Wednesday, October 23, 2013

Ahoy mateys! US to stop printing nautical charts

In this undated photo made available by NOAA, mariners use a printed nautical chart aboard their ship. The National Oceanic and Atmospheric Administration announced Tuesday, Oct. 22, 2013 that the traditional heavy paper lithographic nautical charts will stop being printed next April. Capt. Shep Smith, head of NOAA’s chart division, said the agency will still chart the water for rocks, shipwrecks and dangers, but mariners will have to see the information using private on-demand printing, PDFs and electronic maps. (AP Photo/NOAA)







In this undated photo made available by NOAA, mariners use a printed nautical chart aboard their ship.
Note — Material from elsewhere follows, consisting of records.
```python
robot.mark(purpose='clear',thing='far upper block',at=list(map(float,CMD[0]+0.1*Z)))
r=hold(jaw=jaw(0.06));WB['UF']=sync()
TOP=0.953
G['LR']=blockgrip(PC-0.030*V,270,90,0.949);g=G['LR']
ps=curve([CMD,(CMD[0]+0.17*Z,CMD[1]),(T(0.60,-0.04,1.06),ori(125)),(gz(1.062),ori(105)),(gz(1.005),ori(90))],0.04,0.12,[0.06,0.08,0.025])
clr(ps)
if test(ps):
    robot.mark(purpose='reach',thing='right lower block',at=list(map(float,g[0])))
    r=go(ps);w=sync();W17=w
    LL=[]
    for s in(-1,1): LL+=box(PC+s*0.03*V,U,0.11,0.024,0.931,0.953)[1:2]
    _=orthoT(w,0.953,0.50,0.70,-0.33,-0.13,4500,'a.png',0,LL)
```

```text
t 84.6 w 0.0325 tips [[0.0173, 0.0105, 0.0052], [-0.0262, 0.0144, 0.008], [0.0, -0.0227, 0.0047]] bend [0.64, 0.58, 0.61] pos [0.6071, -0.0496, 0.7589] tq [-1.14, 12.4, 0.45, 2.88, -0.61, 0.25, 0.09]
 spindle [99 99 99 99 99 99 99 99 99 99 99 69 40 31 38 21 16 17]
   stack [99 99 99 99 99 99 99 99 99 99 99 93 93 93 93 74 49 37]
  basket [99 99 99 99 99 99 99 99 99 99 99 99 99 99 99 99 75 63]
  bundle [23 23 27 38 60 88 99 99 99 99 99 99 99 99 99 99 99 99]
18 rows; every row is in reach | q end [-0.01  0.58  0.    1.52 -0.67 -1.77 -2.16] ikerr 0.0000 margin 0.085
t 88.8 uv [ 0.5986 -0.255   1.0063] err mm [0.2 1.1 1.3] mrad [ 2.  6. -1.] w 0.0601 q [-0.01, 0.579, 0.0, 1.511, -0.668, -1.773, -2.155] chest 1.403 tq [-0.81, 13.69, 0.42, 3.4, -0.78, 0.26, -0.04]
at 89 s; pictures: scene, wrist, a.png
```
The National Oceanic and Atmospheric Administration announced Tuesday, Oct. 22, 2013 that the traditional heavy paper lithographic nautical charts will stop being printed next April. Capt. Shep Smith, head of NOAA’s chart division, said the agency will still chart the water for rocks, shipwrecks and dangers, but mariners will have to see the information using private on-demand printing, PDFs and electronic maps. (AP Photo/NOAA)







This undated photo made available by NOAA shows a computer displaying an electronic nautical chart aboard a ship. The National Oceanic and Atmospheric Administration announced Tuesday, Oct. 22, 2013 that the traditional heavy paper lithographic nautical charts will stop being printed next April. Capt. Shep Smith, head of NOAA’s chart division, said the agency will still chart the water for rocks, shipwrecks and dangers, but mariners will have to see the information using private on-demand printing, PDFs and electronic maps. (AP Photo/NOAA)
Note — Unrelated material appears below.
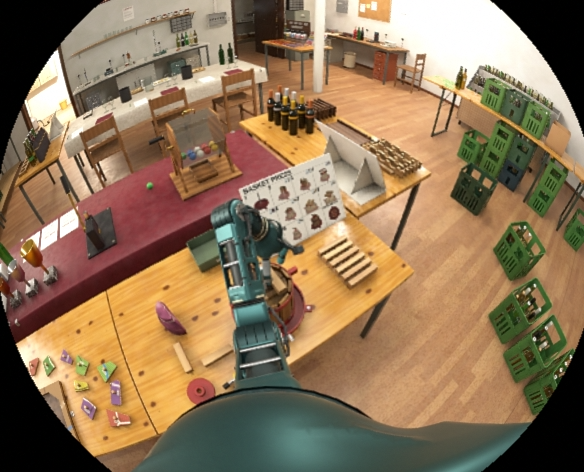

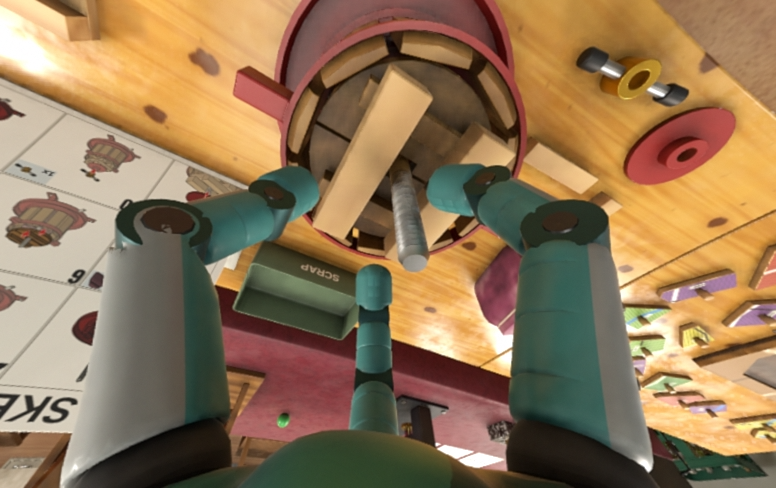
(AP) — The federal government is going into uncharted waters, deep-sixing the giant paper nautical charts that it has been printing for mariners for more than 150 years.

The National Oceanic and Atmospheric Administration announced Tuesday that the traditional brownish heavy paper charts won't be printed after mid-April.

Capt. Shep Smith, head of NOAA's marine chart division, said the agency will still chart the water for rocks, shipwrecks and dangers, but mariners will have to see the information using private on-demand printing, PDFs and electronic maps.

"Think of them as the roadmap of the ocean," said Smith, who grew up with charts of Penobscot Bay on his boyhood Maine bedroom walls. "The navigational charts tell you what's under the water, which is critical for navigation."

But now most people use the on-demand maps printed by private shops, which are more up-to-date and accurate, Smith said.

Still, NOAA sells about 60,000 of the old lithographic 4-by-3 foot maps each year, for about $20 apiece, the same price it costs to print them.

The trouble is that NOAA doesn't print them, but the Federal Aviation Administration does. And they don't want to anymore to save some money, Smith said. The FAA took over federal chart-making in 1999 and on Oct. 15 told NOAA it was going to stop the presses, according to the ocean agency.

It costs NOAA about $100 million a year to survey and chart the nation's waters and it will still spend the same money, but provide the information in the less traditional way.

Sea dogs say they'll miss the charts, which also get used as decorations.

"It's the nautical history, you know pirates and ships," said Newburyport, Mass., harbormaster Paul Hogg, who has a chart on his office wall. "It seems more nautical. There's just kind of, like, a feel to it."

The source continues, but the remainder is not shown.